I like the idea of families worshiping together. Really I do. But it seems to me that "sit down and shut up" by any other name is still "sit down and shut up". And I agree that worship is a privilege. But if the parents aren't enjoying it (and we can't assume that the parents are enjoying it), should we also condemn their children to hating it? Or maybe it's a matter of finding a church who's worship style is one that you can enjoy so that the children can pick up on that? Or maybe we just need to stop making excuses and do what we can to reach people whether it's "orthodox" or not, whether famous pastors agree or not, whether it's the "way we've always done it" or not.
It is hard to teach children accurate stories of scripture and books of the Bible. Those are things that I'm still learning now! And to teach them to children, you really have to go above and beyond. As far as the hymns though, I still really don't care and I don't think that makes me any less of a Christian. Those hymns weren't around when Jesus was nor were they around when the early church started. They are cultural and if you like them great, if not leave them. That's my opinion on it. (Although the writers of those hymns, much like the famous missionary stories, have amazing testimonies and are very worth reading whether or not you want to sing the hymns). And honestly, when I was in high school, I spent the time chewing my nails, reading what I wanted to and daydreaming, so church was no different, except that it wasn't as long.
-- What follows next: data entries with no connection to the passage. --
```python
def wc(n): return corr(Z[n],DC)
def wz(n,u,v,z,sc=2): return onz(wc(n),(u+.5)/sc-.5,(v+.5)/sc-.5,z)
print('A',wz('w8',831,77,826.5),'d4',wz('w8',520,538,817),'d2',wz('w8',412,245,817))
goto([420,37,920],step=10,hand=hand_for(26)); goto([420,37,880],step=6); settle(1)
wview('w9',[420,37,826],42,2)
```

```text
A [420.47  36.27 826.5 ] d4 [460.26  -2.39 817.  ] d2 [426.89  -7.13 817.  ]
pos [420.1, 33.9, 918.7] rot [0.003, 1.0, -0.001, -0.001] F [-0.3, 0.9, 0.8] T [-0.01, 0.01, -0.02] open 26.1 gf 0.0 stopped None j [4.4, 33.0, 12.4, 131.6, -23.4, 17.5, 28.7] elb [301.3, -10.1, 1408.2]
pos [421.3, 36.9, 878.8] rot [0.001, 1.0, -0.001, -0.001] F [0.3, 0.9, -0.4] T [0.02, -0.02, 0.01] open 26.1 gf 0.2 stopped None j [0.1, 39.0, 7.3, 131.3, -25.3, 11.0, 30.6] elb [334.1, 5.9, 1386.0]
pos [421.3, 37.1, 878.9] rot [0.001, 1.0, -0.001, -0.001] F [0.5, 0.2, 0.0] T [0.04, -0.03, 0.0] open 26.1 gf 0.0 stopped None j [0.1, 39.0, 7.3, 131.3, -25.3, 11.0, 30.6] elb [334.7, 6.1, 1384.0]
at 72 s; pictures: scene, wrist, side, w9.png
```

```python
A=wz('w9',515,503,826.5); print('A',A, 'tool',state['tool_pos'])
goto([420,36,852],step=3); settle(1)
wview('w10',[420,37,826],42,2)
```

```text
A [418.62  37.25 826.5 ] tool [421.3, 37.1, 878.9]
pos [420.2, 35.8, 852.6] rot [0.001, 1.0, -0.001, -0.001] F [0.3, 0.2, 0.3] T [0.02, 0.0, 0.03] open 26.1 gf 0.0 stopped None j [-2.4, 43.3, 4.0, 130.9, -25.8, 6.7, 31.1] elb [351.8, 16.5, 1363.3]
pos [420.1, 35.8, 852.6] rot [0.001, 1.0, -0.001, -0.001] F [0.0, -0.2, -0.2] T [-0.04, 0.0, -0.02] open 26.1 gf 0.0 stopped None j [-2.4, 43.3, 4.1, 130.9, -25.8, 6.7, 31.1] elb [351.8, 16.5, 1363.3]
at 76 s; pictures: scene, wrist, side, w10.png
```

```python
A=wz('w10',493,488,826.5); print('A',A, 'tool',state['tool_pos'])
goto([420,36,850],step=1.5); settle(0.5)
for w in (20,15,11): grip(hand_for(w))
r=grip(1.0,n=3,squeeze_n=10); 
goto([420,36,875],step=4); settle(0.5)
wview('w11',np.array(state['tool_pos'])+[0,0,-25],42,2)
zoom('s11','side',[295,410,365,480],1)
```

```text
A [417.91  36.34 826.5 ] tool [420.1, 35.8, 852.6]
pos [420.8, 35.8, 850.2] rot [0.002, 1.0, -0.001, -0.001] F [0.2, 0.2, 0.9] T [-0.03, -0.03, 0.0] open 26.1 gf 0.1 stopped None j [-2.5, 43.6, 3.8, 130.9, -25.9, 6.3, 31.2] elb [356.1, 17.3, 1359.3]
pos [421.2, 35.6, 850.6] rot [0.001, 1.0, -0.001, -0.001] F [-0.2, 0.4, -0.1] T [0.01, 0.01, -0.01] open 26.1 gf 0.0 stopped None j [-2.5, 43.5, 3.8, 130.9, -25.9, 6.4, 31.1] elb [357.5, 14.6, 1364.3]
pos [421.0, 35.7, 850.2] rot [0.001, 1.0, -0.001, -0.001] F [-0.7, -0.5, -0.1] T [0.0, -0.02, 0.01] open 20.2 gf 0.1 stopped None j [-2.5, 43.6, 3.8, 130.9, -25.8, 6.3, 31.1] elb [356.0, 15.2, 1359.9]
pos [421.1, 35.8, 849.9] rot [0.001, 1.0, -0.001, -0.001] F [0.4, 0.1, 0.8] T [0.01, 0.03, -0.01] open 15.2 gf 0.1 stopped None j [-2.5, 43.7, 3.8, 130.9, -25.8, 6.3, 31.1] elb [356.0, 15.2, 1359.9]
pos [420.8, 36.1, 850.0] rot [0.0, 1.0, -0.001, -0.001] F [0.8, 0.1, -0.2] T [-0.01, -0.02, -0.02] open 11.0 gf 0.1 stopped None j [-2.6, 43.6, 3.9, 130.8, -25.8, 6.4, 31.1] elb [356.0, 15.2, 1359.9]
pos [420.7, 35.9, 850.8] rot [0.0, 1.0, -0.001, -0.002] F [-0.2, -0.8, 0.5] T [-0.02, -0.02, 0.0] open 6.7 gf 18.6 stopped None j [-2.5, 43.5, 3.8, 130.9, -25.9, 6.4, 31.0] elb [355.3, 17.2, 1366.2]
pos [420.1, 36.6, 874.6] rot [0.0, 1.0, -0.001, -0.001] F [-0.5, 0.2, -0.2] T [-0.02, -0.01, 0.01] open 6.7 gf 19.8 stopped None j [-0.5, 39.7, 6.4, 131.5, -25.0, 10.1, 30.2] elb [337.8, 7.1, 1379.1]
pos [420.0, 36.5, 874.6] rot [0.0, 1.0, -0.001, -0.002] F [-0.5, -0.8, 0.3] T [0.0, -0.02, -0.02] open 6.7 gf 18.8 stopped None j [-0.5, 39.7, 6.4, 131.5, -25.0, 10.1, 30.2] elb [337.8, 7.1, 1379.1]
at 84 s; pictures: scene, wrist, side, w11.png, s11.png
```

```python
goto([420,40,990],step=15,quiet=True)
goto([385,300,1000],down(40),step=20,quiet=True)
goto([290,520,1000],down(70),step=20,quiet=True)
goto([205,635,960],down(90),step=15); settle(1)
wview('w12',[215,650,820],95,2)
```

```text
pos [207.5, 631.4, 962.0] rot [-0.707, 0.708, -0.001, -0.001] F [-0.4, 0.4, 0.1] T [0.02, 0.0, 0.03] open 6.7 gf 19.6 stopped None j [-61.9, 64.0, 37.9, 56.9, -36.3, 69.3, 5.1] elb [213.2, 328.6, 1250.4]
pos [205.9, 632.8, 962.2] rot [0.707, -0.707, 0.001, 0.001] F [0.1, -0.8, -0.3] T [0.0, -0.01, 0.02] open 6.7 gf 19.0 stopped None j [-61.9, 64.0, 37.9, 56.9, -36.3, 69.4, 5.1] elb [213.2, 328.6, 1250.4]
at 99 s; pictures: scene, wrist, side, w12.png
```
I stand by the fact that if we don't reach out to them we lose them.
And your certainly right... the church wasn't to blame for my problems. I just wonder if they couldn't have helped more than they did. (In fact, before I stopped coming to church, I was excluded from a number of youth trips/activities because I was a bad banana. No one ever talked to me about it at all, just left me out and shunned me. There must be a better way!) Maybe not... it's just as likely that I'd have been a bad banana with or without encouragement from the church. Either way, I have no interest in leaving it to chance with my kids.